The application of FL in choice experiments is still relatively uncommon though increasing examples can be found. One of the early applications of FL in CE can be found in Hoogendoorn-Lanser and Hoogendoorn (2000) who applied the FL technique to analyse travel choice behaviour where the travellers’ perception and appraisal of the trip attributes were considered to be vague. In this case, in-vehicle time, access, egress and waiting times (at first stop and at transfers) formed the main attributes in the choice set while fuzzy utility of the alternative formed the output variable in the FL system. The premise of this paper was that people’s perception of time is subjective and hence FL theory was applied to model the impact of travel time. In order to obtain a rule base that optimises the percentage correct predicted, the authors applied Genetic Algorithm (GA) where the subset of
optimal rules were selected from the total possible rules. The authors found that compared to the logit model, the FL model with GA yielded significantly better model with fewer set of decision rules required to correctly approximate travellers’
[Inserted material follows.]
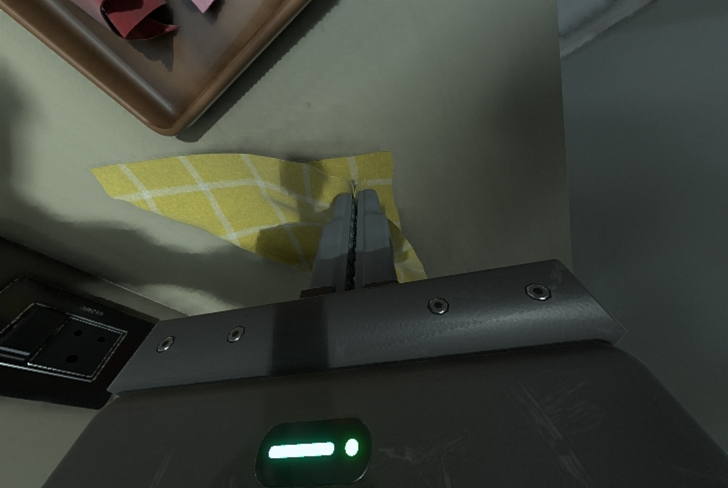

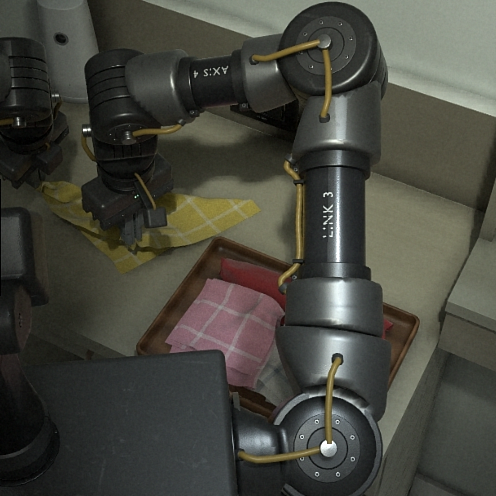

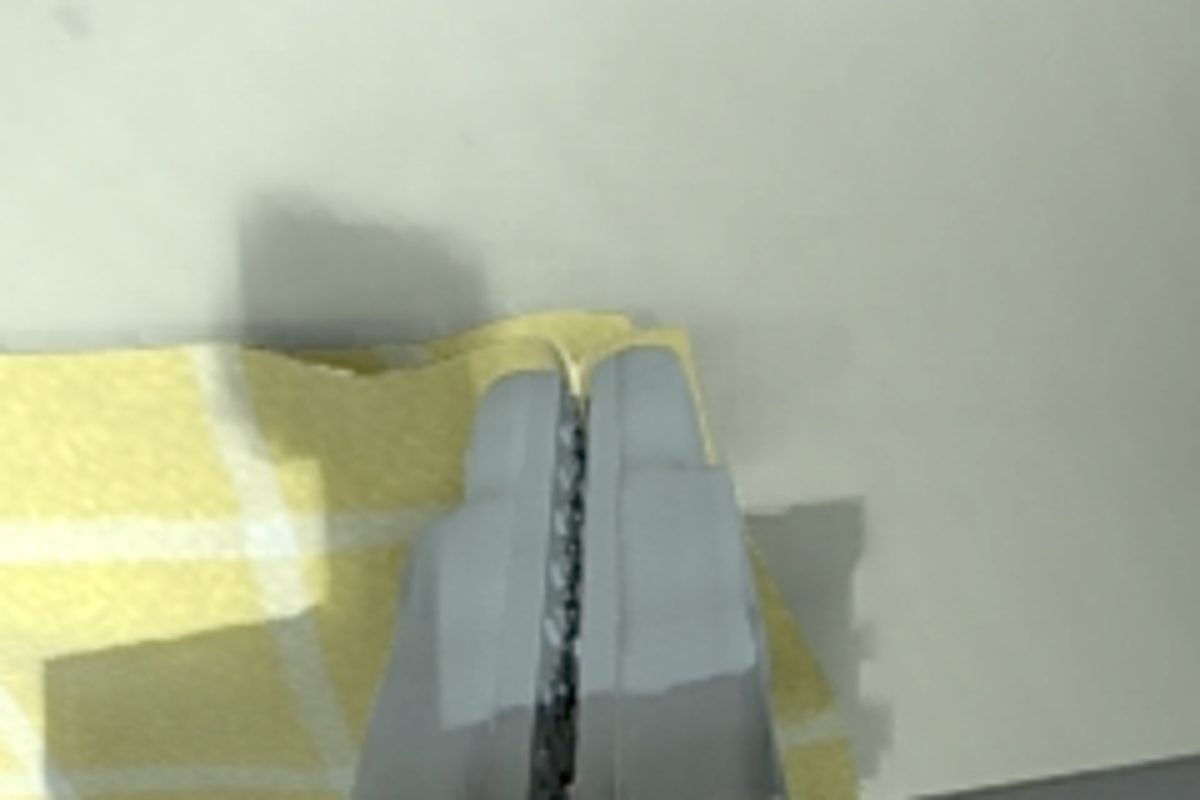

choices. Thus in this case, the FL method was found to be a good descriptive tool for human behaviour.
Another application of FL in mode choice analysis was conducted by Mizutani and Akiyama (2001). In this case, the authors developed a multinomial logit model with fuzzy utility function for different mode choices and several explanatory variables. Fuzzy utility which formed the output was classified into ‘positive’ and
‘negative’ values while the effect of each explanatory variable on utility was incorporated into the system through fuzzy rules. Using trial and error as well as GA, the authors estimated the values of the linguistic variables as well as the parameters of the membership function that comprised the FIS. While this approach provided a unique perspective to model travel choice, the authors only related the effect of each input variable on the fuzzy utility. Thus, no rules were developed which incorporated the combined effect of various inputs on respondents’ choice.
In yet another application of the FL method to mode choice analysis, Cantarella and Fedele (2003) developed a fuzzy utility model (FUM) with several attributes where fuzzy utility can be depicted as a choice fraction vector which is a function of the core vector. The core vector in this case reflects the difference between the deterministic utilities of the alternatives. By considering the width of the fuzzy density function, the parameters associated with the core vector were estimated by trying to reproduce the observed choices. The distance between the observed and modelled values provided an estimate on the relative effectiveness of the set of parameters with the minimum of the values leading to the final parameter estimation. While this appears as a plausible method of parameter estimation, the authors do not explicitly specify the method. Moreover, with the trial-and-error procedure, this process can be cumbersome.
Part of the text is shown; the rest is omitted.